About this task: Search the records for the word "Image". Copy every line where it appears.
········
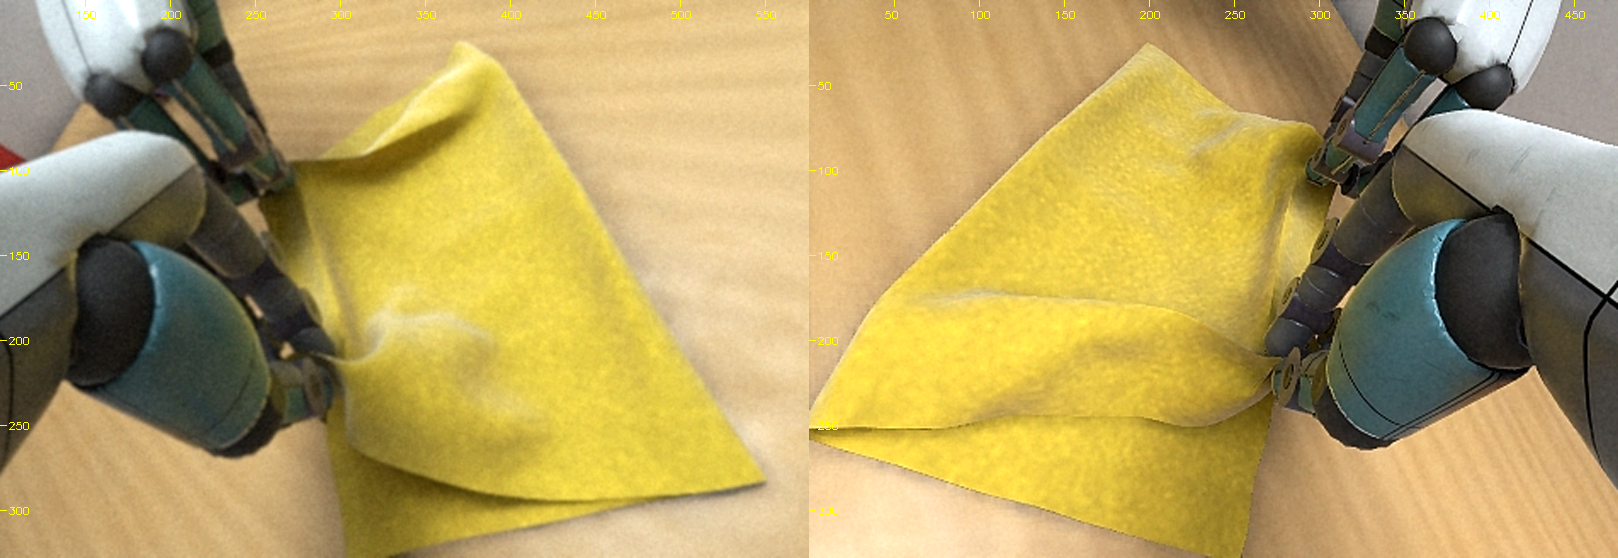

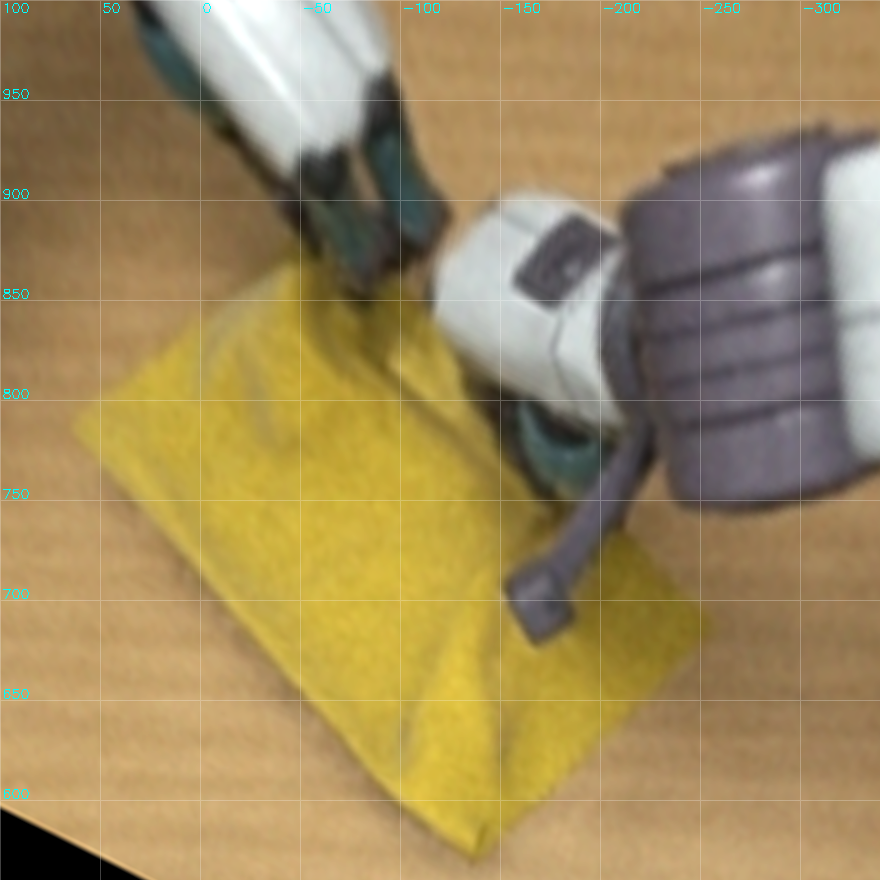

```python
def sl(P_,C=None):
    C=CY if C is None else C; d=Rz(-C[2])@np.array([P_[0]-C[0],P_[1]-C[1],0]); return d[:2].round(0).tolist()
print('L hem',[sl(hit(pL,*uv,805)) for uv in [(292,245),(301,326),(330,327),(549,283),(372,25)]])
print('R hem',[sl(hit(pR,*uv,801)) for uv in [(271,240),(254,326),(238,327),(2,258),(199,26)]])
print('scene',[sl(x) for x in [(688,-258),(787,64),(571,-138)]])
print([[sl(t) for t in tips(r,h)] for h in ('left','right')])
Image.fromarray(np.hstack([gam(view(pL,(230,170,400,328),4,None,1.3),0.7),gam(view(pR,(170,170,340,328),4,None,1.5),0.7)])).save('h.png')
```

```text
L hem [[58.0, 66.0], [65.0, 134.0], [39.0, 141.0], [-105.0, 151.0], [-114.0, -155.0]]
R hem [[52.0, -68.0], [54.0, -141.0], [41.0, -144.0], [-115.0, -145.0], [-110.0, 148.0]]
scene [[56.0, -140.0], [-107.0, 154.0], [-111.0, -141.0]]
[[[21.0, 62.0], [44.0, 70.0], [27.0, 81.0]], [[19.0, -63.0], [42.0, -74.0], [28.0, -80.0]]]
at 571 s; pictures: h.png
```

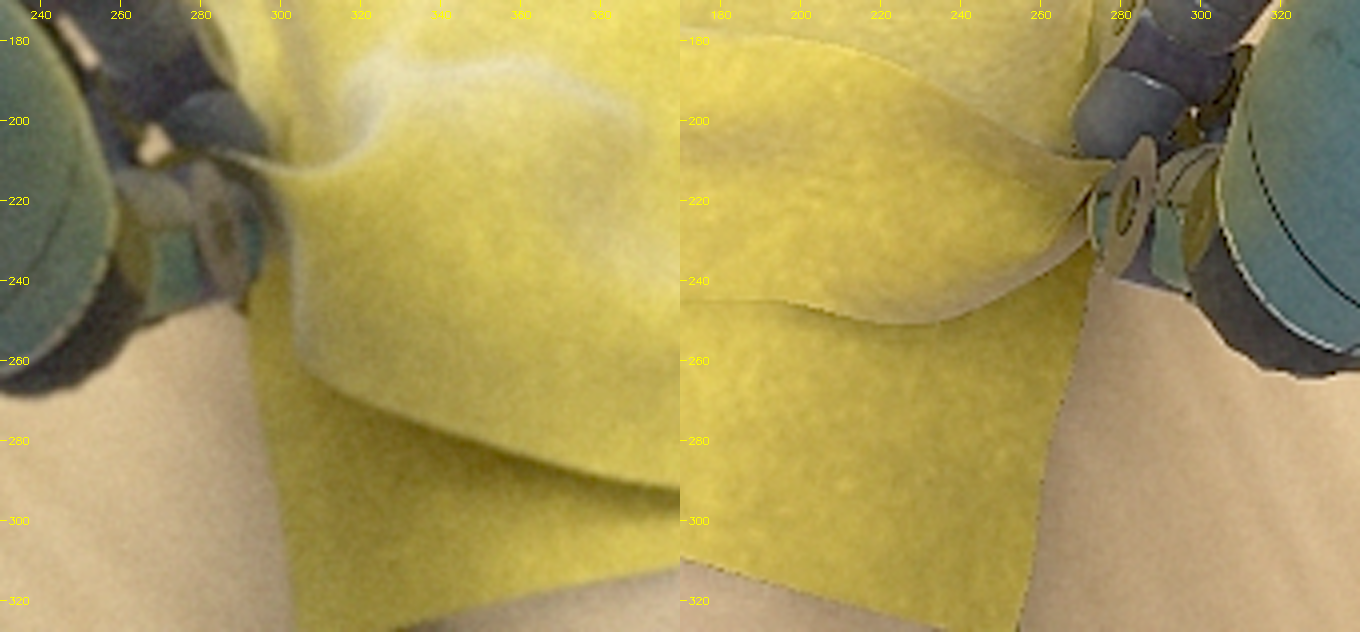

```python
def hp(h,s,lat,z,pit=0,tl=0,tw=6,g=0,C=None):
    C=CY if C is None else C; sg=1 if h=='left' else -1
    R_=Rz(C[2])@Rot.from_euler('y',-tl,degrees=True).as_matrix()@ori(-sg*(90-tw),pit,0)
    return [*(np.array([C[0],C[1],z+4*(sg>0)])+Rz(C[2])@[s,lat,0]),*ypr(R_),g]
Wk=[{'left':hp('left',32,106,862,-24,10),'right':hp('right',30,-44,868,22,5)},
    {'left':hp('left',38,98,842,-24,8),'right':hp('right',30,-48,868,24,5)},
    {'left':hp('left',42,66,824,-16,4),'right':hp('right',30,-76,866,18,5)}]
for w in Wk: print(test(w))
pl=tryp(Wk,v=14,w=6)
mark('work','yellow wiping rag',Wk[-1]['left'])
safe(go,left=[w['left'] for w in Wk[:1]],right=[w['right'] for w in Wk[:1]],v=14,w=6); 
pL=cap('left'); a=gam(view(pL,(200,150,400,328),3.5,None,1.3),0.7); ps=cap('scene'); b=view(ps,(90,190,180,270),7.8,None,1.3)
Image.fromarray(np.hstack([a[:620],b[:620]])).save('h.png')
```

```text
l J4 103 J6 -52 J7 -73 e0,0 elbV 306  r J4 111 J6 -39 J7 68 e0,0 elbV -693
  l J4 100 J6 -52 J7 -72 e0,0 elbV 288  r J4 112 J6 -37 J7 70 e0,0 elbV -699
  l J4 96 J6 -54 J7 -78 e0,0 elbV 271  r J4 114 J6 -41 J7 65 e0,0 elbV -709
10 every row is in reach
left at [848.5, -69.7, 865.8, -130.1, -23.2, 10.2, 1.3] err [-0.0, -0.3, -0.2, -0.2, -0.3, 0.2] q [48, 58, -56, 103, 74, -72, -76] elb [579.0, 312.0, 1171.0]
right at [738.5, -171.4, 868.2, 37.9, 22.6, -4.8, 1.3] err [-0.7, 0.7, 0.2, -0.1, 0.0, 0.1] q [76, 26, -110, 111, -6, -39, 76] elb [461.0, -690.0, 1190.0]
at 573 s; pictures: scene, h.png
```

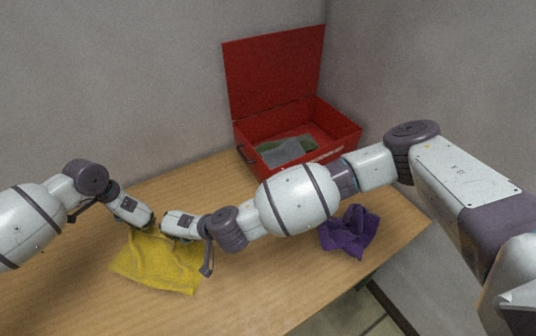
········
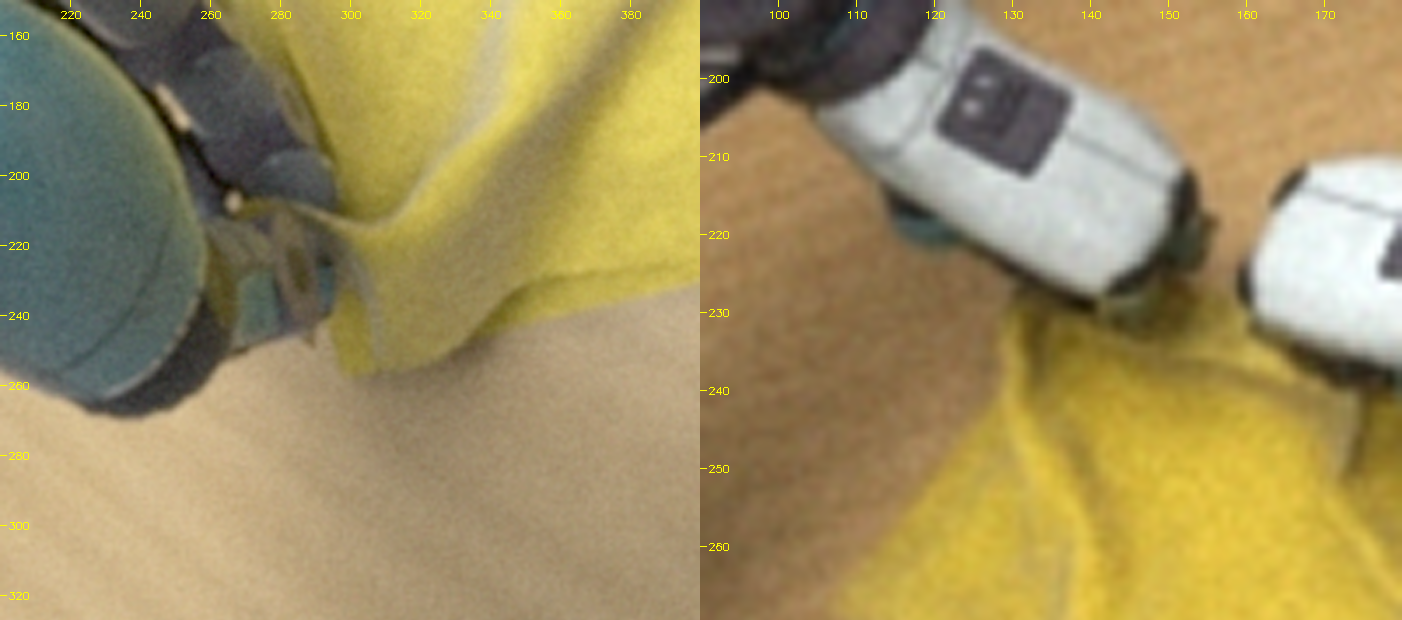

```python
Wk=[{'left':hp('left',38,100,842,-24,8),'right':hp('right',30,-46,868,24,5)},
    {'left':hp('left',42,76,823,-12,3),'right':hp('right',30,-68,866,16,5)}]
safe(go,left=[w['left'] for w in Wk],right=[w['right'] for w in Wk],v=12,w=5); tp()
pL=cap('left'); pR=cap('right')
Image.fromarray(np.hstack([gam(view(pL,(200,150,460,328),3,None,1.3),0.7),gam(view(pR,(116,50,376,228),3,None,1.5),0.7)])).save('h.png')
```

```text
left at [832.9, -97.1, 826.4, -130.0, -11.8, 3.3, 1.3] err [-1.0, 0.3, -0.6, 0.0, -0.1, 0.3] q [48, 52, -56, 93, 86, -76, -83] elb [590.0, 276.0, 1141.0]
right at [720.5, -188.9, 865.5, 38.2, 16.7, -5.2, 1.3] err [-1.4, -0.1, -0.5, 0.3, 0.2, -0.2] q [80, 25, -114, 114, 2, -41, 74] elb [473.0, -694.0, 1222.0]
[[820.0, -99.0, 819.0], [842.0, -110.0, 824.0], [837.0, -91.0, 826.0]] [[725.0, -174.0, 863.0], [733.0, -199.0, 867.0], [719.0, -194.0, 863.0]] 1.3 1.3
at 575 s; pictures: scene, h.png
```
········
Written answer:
Image.fromarray(np.hstack([gam(view(pL,(230,170,400,328),4,None,1.3),0.7),gam(view(pR,(170,170,340,328),4,None,1.5),0.7)])).save('h.png')
Image.fromarray(np.hstack([a[:620],b[:620]])).save('h.png')
Image.fromarray(np.hstack([gam(view(pL,(200,150,460,328),3,None,1.3),0.7),gam(view(pR,(116,50,376,228),3,None,1.5),0.7)])).save('h.png')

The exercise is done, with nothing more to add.